I know I'm late to the thread, but I'm not buying your nitrite reading. I'm not saying you are doing something wrong, only that those readings are very unlikely. It could be a bad test kit or some other contaminant in your water causing the high reading. The math doesn't work to convert the small amount of ammonia to that much nitrite.
I think it is safe to add a CuC, but I would also run some activated carbon in your system in case there is something in your water altering your test results.
 
I know I'm late to the thread, but I'm not buying your nitrite reading. I'm not saying you are doing something wrong, only that those readings are very unlikely. It could be a bad test kit or some other contaminant in your water causing the high reading. The math doesn't work to convert the small amount of ammonia to that much nitrite.

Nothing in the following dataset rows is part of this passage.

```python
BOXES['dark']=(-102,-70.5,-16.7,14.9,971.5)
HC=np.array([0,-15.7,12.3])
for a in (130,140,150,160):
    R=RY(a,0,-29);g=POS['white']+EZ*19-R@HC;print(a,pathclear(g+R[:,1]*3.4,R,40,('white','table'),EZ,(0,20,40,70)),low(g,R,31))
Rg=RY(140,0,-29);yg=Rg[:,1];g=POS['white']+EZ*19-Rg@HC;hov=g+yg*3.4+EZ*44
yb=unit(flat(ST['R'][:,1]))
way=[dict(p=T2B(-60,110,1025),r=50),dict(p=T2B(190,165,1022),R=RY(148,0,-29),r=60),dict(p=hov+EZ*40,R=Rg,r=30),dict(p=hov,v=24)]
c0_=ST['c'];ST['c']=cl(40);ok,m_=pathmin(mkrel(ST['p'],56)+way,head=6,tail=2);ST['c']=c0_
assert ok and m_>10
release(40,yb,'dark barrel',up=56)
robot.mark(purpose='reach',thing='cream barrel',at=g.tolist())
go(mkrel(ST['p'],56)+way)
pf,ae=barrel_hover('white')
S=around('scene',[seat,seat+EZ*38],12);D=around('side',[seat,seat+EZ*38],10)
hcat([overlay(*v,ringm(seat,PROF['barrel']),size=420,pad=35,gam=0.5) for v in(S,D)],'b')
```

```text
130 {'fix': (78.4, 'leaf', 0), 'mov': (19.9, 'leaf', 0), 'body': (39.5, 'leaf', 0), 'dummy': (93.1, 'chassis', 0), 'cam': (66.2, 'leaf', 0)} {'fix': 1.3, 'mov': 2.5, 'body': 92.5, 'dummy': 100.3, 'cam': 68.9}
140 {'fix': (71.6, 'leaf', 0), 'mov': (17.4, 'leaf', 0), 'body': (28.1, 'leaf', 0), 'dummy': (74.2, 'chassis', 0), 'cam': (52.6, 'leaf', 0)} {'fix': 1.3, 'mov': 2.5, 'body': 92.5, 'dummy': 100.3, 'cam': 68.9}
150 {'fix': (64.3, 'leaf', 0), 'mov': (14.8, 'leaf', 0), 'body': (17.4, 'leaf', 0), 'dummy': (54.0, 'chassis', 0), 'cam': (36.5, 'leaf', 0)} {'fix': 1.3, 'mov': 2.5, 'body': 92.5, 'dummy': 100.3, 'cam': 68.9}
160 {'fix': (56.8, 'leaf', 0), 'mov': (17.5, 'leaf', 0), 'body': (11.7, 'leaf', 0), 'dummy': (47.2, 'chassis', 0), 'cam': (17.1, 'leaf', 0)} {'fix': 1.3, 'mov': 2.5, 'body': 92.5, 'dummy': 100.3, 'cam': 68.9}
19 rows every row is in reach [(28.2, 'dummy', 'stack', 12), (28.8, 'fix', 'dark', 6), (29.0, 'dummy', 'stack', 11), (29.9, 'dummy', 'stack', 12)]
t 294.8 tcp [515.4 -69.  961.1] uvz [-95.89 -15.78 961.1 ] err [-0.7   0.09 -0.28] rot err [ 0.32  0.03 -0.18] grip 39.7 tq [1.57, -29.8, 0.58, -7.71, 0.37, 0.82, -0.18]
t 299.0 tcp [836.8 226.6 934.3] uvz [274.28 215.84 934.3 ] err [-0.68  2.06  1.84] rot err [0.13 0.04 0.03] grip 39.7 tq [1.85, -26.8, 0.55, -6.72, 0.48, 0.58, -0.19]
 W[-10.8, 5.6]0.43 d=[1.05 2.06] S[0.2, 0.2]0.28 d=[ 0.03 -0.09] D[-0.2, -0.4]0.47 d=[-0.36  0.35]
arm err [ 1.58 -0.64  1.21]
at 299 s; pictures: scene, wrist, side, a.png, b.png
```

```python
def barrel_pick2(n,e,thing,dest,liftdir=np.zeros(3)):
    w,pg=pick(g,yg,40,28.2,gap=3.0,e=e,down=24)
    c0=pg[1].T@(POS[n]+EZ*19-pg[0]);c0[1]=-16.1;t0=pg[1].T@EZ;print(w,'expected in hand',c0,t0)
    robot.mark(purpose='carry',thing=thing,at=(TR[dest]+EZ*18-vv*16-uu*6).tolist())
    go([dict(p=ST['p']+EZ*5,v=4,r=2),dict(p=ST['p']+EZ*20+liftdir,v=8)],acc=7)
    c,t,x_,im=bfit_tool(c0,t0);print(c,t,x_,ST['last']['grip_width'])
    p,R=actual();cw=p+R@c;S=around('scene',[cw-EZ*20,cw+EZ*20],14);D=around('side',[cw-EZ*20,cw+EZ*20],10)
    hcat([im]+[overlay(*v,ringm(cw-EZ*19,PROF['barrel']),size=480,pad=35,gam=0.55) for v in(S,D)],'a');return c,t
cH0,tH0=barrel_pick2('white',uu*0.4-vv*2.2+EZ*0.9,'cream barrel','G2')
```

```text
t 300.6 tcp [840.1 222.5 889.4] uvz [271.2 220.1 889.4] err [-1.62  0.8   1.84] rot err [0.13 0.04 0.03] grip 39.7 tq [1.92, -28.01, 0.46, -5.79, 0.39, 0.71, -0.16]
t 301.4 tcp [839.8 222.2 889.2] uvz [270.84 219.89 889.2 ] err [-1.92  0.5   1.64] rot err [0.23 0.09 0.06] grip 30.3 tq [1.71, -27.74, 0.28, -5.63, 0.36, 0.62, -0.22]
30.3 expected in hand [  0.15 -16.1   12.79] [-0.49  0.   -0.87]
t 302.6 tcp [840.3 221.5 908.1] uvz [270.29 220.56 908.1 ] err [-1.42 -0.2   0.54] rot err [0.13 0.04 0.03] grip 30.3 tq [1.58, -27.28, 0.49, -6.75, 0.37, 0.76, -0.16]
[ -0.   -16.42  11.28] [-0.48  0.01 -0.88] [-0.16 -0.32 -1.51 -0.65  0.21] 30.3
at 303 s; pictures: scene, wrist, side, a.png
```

I think it is safe to add a CuC, but I would also run some activated carbon in your system in case there is something in your water altering your test results.
I know, I can't get my head around it either. I have cycled 20+ large freshwater aquariums and I have never seen anything like it. I know it's a slightly different process, but still. Something doesn't add up. The fact that ammonia sat a 4ppm for 30 days with no detectable nitrite or nitrate is weird. I have no doubt it's cycled after brandons explanation but I would still like that warm fuzzy feeling of a test kit showing no ammonia and nitrite with a heap of nitrate.
I have had the results replicated at 3 different LFS, so 4 kits in total.
I started diluting the tank water with ro to try and get an approx valve and with 0.5ml of tank water mixed with 4.5ml of ro, I got 50ppm. I'm not sure how the API kits go with diluted samples as they aren't the best to begin with but I thought it would be interesting to find the point in when it came back to a readable level.

I have done a 30% water change and will probably do another one before my fish come out of QT.